Search engines typically try to index the entire World Wide Web, but can also be used to find information in a data warehouse or on your hard drive at home.

Once the search engine has retrieved a list of possibly relevant hits, it tries to rank them in a useful order. Some search engines rank hits by popularity, as Google does; many search engines rank hits by the number of times your keyword appears in the document and/or its metadata. This practice spawned keyword spamming, and has generally been improved so as to discourage it.

Many web sites with search engines also attempt to categorize some or all of their metadata by subject; this part is more properly a directory or subject tree, and is often integrated with a search engine.

The Open Directory Project, for example, is not a search engine, but directory.google.com joins it to their search engine in a way that allows access to the information in several ways.

Search engines are about the most useful kind of web page on the internet, without them the internet would be almost unusable for many people. "Surfing" would be a very different sport altogether.

Some are specifically designed to be used for and within certain subject areas but the problem with most of them is that the results of any given search are so varied that without very careful selection of the keywords to input, one is most unlikely to find exactly what one is looking for.

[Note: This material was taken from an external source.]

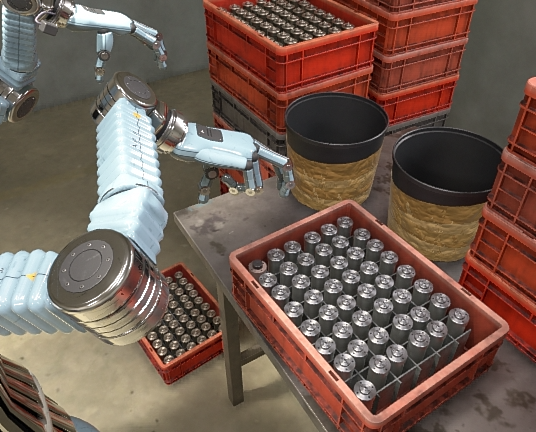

This goes triple for serious or even semi-serious academic research. One technique I've found for scientific searches gets around the vagueness very neatly:

Learn Latin. Ok, this is a tall order, so maybe better advice would be to look up whatever you're looking for in a Latin dictionary. Anything to do with the sciences (and a bunch of other subjects) is chock full of Latin terminology.

For example, do a search on "red foxes" in Google or Altavista. I'll bet you anything that the first results you get are all about some high school (American) football/hockey/basketball team. You will also notice that some red foxes links won't refer to anything more than red headed cheerleaders doing dubious things with vegetables.

(Oi! Come back here! Don't look at that, it's rude.)

Ok, now that you're done with them (feel better big fella? now wash your hands...) back to the subject in hand. As it were.

Now pump (goodness me) in the words "Vulpes Fulva". I know, I know, that sounds even worse, maybe a better example would have been less distracting. But my point is that you'll get nothing but results on the "real" red fox.

It's just a way to avoid the porn (pornographers rarely know any Latin) and other irrelevancies in your searching and it works beautifully.